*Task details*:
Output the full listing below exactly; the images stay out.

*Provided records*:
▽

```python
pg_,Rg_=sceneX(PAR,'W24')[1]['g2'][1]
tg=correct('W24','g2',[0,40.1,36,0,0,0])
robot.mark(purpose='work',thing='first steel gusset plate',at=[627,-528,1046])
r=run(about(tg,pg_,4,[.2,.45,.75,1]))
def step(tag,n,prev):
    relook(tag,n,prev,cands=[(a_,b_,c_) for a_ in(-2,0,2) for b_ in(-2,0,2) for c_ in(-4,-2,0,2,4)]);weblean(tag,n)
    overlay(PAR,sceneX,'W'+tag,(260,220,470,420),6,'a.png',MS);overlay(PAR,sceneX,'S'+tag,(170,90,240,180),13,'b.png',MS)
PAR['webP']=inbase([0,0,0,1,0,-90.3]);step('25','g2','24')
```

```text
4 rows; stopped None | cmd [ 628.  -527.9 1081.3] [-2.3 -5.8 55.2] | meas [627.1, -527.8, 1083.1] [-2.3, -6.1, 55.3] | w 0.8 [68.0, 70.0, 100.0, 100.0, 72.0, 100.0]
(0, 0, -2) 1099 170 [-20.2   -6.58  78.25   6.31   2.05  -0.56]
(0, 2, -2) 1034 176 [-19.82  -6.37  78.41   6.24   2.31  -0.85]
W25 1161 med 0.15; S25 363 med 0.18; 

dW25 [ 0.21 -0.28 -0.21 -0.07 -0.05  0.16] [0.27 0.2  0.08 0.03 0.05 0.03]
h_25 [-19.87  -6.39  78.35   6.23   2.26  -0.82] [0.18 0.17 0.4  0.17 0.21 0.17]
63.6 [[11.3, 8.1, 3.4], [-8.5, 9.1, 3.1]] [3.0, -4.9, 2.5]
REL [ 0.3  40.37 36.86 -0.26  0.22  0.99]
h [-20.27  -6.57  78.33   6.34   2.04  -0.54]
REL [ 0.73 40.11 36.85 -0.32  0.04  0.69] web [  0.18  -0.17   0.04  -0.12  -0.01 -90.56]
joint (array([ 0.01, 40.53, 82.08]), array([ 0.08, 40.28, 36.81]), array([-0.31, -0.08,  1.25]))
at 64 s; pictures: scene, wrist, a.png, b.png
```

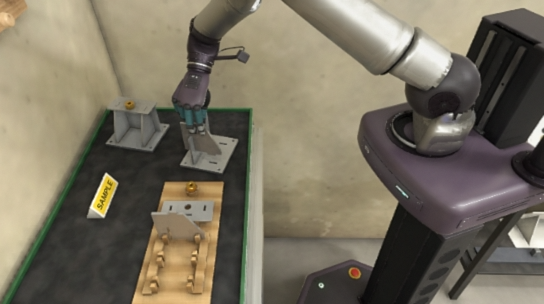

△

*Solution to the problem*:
```python
pg_,Rg_=sceneX(PAR,'W24')[1]['g2'][1]
tg=correct('W24','g2',[0,40.1,36,0,0,0])
robot.mark(purpose='work',thing='first steel gusset plate',at=[627,-528,1046])
r=run(about(tg,pg_,4,[.2,.45,.75,1]))
def step(tag,n,prev):
    relook(tag,n,prev,cands=[(a_,b_,c_) for a_ in(-2,0,2) for b_ in(-2,0,2) for c_ in(-4,-2,0,2,4)]);weblean(tag,n)
    overlay(PAR,sceneX,'W'+tag,(260,220,470,420),6,'a.png',MS);overlay(PAR,sceneX,'S'+tag,(170,90,240,180),13,'b.png',MS)
PAR['webP']=inbase([0,0,0,1,0,-90.3]);step('25','g2','24')
```

```text
4 rows; stopped None | cmd [ 628.  -527.9 1081.3] [-2.3 -5.8 55.2] | meas [627.1, -527.8, 1083.1] [-2.3, -6.1, 55.3] | w 0.8 [68.0, 70.0, 100.0, 100.0, 72.0, 100.0]
(0, 0, -2) 1099 170 [-20.2   -6.58  78.25   6.31   2.05  -0.56]
(0, 2, -2) 1034 176 [-19.82  -6.37  78.41   6.24   2.31  -0.85]
W25 1161 med 0.15; S25 363 med 0.18; 

dW25 [ 0.21 -0.28 -0.21 -0.07 -0.05  0.16] [0.27 0.2  0.08 0.03 0.05 0.03]
h_25 [-19.87  -6.39  78.35   6.23   2.26  -0.82] [0.18 0.17 0.4  0.17 0.21 0.17]
63.6 [[11.3, 8.1, 3.4], [-8.5, 9.1, 3.1]] [3.0, -4.9, 2.5]
REL [ 0.3  40.37 36.86 -0.26  0.22  0.99]
h [-20.27  -6.57  78.33   6.34   2.04  -0.54]
REL [ 0.73 40.11 36.85 -0.32  0.04  0.69] web [  0.18  -0.17   0.04  -0.12  -0.01 -90.56]
joint (array([ 0.01, 40.53, 82.08]), array([ 0.08, 40.28, 36.81]), array([-0.31, -0.08,  1.25]))
at 64 s; pictures: scene, wrist, a.png, b.png
```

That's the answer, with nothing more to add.